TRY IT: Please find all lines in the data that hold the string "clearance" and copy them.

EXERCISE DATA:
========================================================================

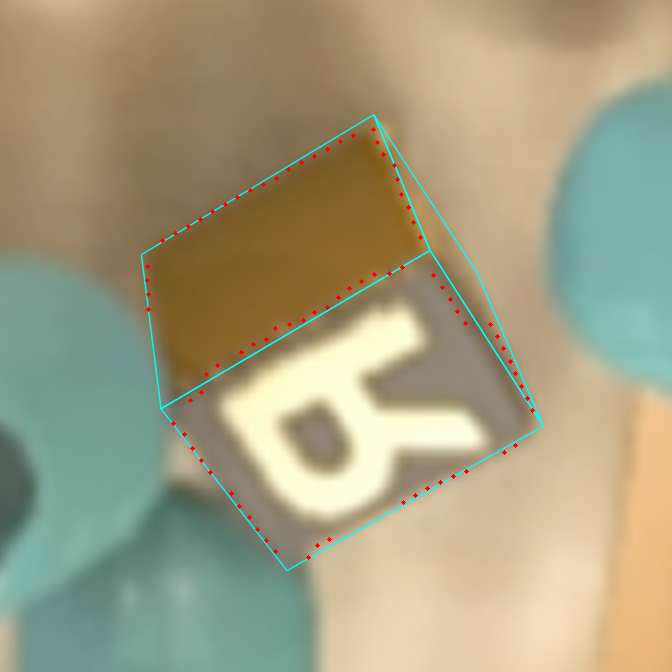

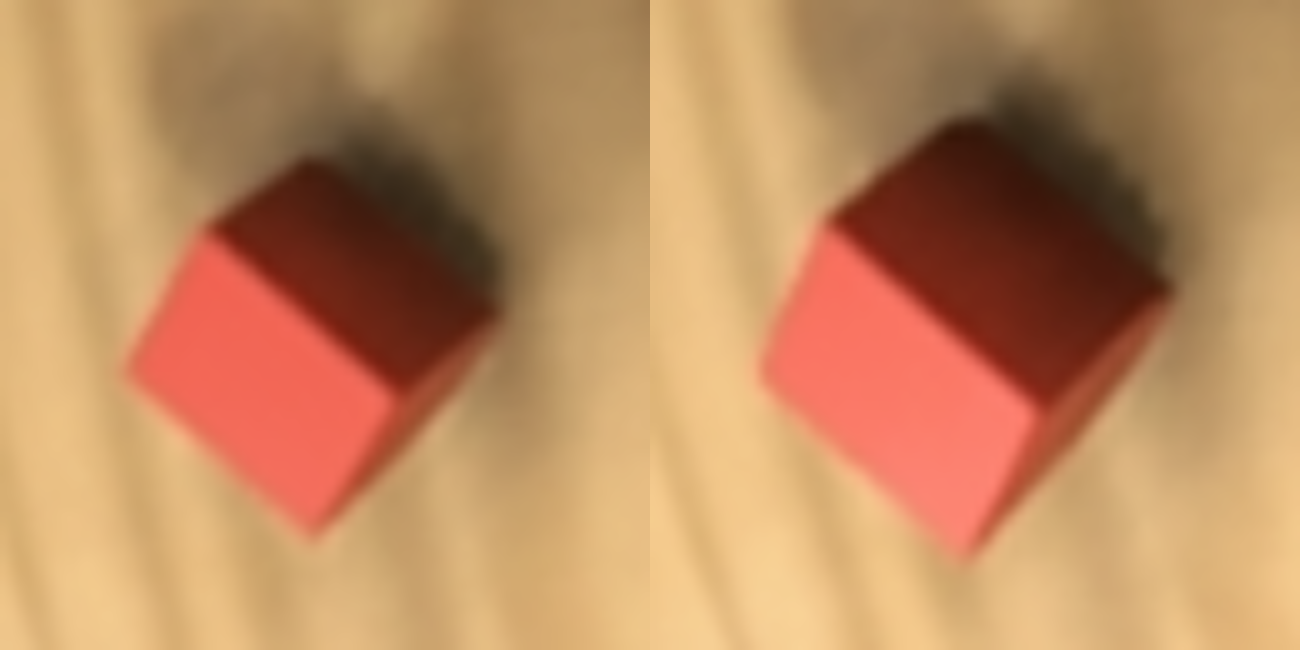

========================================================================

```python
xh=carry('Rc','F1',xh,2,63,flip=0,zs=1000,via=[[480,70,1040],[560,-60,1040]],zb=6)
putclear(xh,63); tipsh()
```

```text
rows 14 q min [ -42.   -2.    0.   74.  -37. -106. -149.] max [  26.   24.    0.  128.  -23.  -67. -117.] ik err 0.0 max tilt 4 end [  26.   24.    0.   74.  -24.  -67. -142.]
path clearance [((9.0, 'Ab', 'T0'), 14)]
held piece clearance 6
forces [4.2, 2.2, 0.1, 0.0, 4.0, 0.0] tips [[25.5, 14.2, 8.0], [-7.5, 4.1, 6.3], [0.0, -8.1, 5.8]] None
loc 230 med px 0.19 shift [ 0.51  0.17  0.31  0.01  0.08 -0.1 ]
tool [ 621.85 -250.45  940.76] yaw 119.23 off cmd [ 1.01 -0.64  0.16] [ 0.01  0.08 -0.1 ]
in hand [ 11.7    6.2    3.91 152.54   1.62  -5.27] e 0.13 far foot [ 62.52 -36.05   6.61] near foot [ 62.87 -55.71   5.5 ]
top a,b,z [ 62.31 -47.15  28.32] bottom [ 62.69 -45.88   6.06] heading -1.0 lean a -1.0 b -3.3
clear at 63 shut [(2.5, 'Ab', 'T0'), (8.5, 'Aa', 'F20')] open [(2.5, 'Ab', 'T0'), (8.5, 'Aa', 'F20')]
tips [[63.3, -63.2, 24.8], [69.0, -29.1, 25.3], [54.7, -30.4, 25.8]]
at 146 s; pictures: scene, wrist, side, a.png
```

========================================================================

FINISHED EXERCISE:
path clearance [((9.0, 'Ab', 'T0'), 14)]
held piece clearance 6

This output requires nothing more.